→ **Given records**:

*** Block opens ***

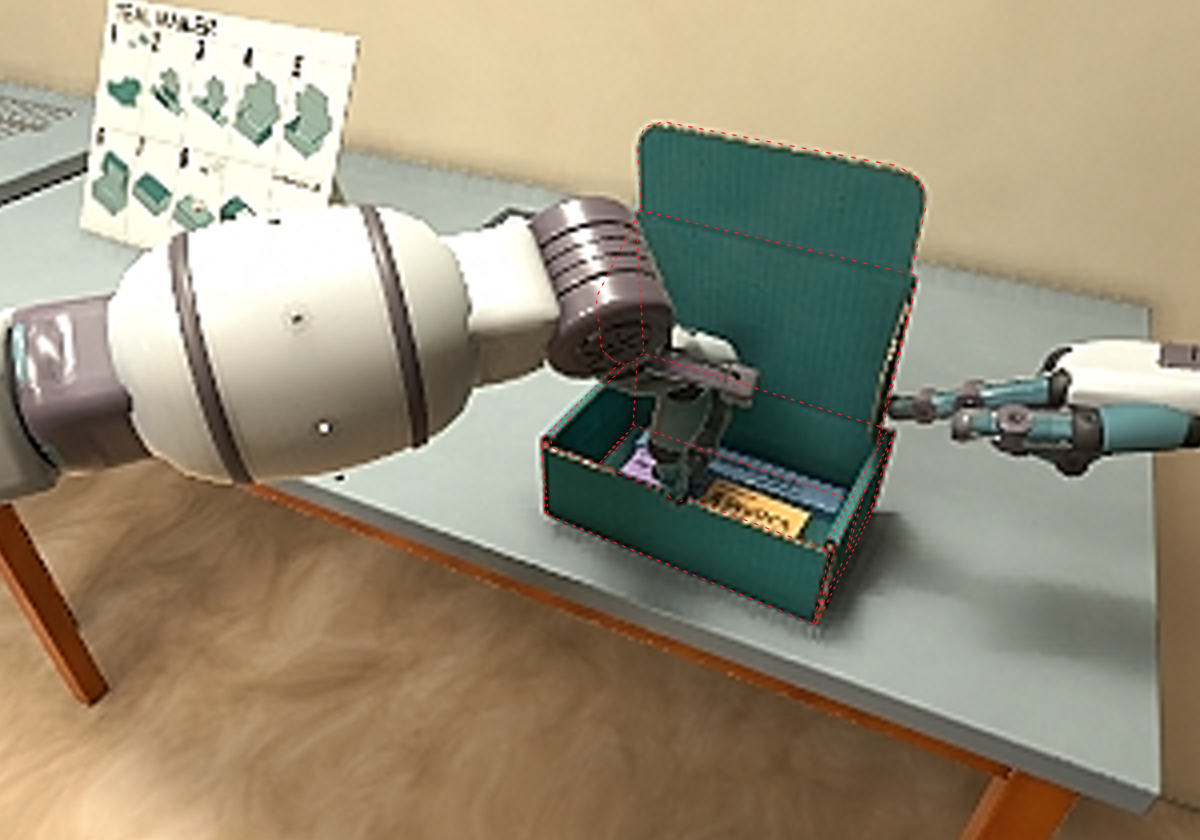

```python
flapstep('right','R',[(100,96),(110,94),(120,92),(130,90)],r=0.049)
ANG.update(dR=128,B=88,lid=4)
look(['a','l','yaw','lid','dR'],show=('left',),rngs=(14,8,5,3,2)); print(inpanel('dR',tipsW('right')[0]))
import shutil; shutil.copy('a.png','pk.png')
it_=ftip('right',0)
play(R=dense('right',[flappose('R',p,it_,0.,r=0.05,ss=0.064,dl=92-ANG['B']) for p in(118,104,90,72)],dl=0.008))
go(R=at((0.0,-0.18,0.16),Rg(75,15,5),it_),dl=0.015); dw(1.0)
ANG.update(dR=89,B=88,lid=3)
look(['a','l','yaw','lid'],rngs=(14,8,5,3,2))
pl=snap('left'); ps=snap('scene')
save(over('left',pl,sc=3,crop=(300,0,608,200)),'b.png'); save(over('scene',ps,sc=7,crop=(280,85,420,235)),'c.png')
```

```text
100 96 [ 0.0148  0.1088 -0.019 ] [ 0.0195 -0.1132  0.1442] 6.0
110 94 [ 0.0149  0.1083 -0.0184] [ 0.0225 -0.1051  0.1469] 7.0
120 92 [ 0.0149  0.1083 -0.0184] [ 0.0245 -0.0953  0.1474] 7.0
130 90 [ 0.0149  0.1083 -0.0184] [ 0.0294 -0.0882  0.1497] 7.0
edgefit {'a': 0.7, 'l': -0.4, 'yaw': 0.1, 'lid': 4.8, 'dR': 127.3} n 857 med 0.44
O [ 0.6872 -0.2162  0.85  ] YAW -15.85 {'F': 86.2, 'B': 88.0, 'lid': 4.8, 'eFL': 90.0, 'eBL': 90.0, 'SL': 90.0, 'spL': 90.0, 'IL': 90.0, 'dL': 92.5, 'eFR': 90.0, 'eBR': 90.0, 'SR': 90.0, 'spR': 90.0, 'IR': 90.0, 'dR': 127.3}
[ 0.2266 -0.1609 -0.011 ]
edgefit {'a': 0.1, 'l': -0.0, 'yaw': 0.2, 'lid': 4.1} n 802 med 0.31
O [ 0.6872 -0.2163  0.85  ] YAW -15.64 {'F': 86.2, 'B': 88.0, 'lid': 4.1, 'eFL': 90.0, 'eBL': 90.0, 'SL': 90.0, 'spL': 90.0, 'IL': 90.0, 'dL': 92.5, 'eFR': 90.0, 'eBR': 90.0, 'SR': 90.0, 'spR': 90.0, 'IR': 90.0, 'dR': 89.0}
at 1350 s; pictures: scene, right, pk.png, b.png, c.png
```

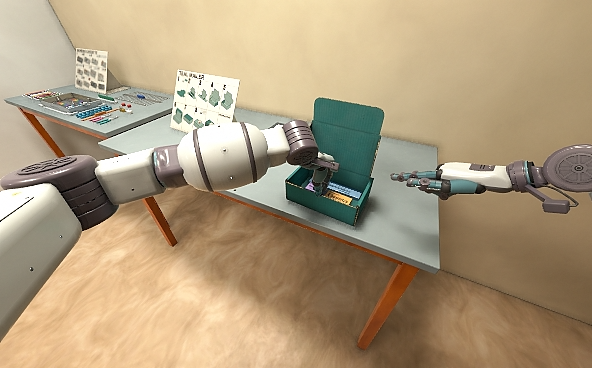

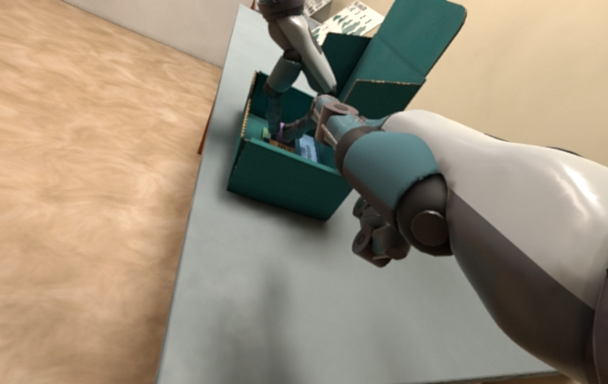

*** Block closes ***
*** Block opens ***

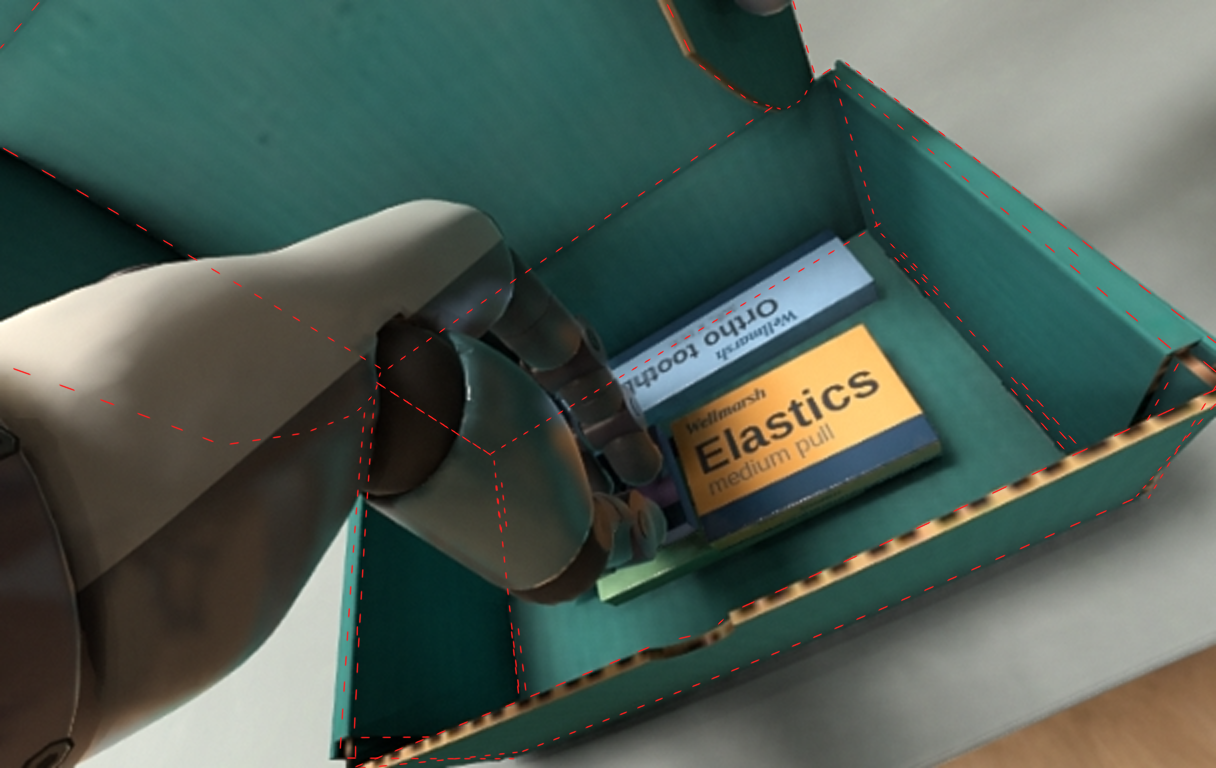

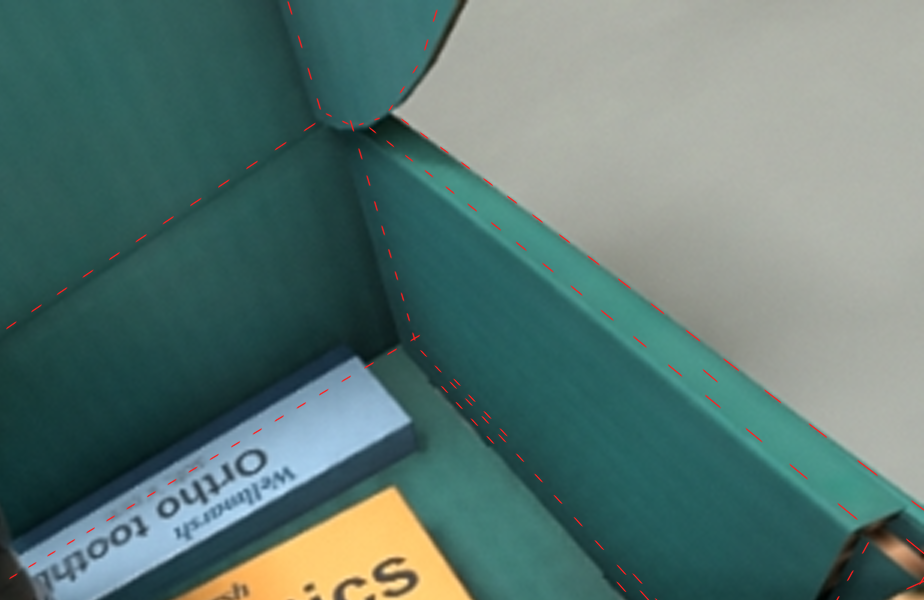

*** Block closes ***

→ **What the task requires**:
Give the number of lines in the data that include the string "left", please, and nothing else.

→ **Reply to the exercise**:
3